Governor of Akwa Ibom State
- In office 15 December 1993 – 21 August 1996
- Preceded by: Akpan Isemin
- Succeeded by: Joseph Adeusi

Personal details
- Born: 24 December 1952 (age 73) Elele, Port Harcourt
- Party: All Progressives Congress
- Spouses: Wulakai Leonard (ex-wife) (deceased); Aisha Ngozi Bako (ex-wife); Zainab Mustafa Bako (wife);
- Children: 7
- Education: Robert M. La Follette School of Public Affairs (MPP, MPA)

Military service
- Branch: Nigerian Army
- Service years: 1967–1999
- Rank: Colonel
- Conflict: Nigerian Civil War

= Yakubu Bako =

Nigerian politician (born 1952)

Colonel (retired) Yakubu Bako was governor of Akwa Ibom State, Nigeria from December 1993 to August 1996 during the military regime of General Sani Abacha.

Bako graduated from La Follette School of Public Affairs, University of Wisconsin-Madison in 1982.
He served as a major in the United Nations peacekeeping operation in Iran after the Iran–Iraq War, which was in place from 1988 to 1991.
After being appointed Akwa Ibom administrator in December 1993, Bako developed infrastructure in the Bakassi area, later forcibly claimed by Cross River State. He built the first ever-State Liaison Office (Akwa Ibom House) in Abuja. Although a Muslim, he established Akwa Ibom State Christian Pilgrims Welfare Board. He was the first Governor to send 50 Christians to Jerusalem. He built the present state-of-the-art University of Uyo Teaching Hospital. He retrieved from the natives, the land being use as farmland and developed the present Akwa Ibom Le Meridien Golf Course. He was a member of President Buhari Transition Sub-Committee on Security from April to June 2015. He belongs to the All Progressives Party (APC).
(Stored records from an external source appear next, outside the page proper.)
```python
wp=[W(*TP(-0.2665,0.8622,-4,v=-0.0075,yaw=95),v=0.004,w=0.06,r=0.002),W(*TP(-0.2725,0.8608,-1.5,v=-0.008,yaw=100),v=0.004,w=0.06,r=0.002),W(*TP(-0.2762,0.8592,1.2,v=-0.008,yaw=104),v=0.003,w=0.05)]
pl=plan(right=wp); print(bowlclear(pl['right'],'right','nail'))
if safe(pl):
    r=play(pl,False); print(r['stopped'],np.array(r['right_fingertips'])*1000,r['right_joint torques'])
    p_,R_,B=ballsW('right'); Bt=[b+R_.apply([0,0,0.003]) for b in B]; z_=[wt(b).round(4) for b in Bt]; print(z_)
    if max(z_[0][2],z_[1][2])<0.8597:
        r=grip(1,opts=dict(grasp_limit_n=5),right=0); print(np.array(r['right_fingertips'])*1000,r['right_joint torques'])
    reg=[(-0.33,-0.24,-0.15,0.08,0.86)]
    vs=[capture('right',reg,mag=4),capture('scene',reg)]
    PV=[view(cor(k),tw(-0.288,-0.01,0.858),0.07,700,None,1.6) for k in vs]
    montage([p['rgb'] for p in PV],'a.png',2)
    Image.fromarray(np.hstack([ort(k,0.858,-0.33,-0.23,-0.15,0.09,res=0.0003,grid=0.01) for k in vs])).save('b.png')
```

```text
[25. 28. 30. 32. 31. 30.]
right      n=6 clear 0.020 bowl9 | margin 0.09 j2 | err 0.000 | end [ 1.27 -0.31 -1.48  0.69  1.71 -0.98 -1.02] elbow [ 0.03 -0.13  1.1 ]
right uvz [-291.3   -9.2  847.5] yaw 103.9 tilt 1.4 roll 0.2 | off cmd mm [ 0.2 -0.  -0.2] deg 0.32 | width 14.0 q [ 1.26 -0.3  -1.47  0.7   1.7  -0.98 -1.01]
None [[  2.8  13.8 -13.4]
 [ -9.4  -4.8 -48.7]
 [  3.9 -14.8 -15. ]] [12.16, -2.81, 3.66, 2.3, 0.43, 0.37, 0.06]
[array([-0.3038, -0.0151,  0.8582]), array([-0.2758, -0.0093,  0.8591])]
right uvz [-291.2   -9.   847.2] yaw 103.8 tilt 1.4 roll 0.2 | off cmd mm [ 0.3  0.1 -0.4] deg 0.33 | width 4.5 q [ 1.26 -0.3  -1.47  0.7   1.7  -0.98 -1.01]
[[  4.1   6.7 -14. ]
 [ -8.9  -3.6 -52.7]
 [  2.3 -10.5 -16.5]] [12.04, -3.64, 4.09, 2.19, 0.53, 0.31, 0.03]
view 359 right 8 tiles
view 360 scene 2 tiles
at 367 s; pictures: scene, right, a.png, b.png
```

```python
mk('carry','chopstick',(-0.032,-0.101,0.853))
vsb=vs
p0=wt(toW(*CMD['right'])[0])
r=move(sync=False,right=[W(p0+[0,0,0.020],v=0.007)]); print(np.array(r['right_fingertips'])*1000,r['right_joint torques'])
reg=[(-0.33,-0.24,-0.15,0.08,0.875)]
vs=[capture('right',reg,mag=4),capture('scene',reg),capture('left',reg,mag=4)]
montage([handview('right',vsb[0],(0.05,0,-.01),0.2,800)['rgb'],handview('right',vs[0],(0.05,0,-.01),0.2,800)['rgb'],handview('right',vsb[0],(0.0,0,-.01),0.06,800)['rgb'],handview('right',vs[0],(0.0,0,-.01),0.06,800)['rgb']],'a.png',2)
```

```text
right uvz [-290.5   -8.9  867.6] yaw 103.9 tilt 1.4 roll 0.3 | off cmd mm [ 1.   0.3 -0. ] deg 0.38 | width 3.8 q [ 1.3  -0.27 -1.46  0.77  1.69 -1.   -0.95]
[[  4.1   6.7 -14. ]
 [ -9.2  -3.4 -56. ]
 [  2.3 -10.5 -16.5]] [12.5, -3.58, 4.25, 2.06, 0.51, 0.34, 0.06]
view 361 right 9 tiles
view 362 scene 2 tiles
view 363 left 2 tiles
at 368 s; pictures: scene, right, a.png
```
In December 1997 he was jailed for alleged complicity in a coup to overthrow Sani Abacha.
In March 1998 he was among 26 who had been charged during the Gen Diya led coup plot against Ababcha administration. He was charged and convicted under 'other offences' because his offences of receiving bribe from Alhaji Adamu Dankabo, and the importation of one pistol and 12 rounds of ammunitions in 1983 after his university education in the US, has nothing to do with Diya's coup. Coup plotting was a capital offence.
In March 1999 he was granted clemency and released.
He and others were pardoned by President Olusegun Obasanjo in September 2003 after reviewing his case of non-involvement in any coup plotting.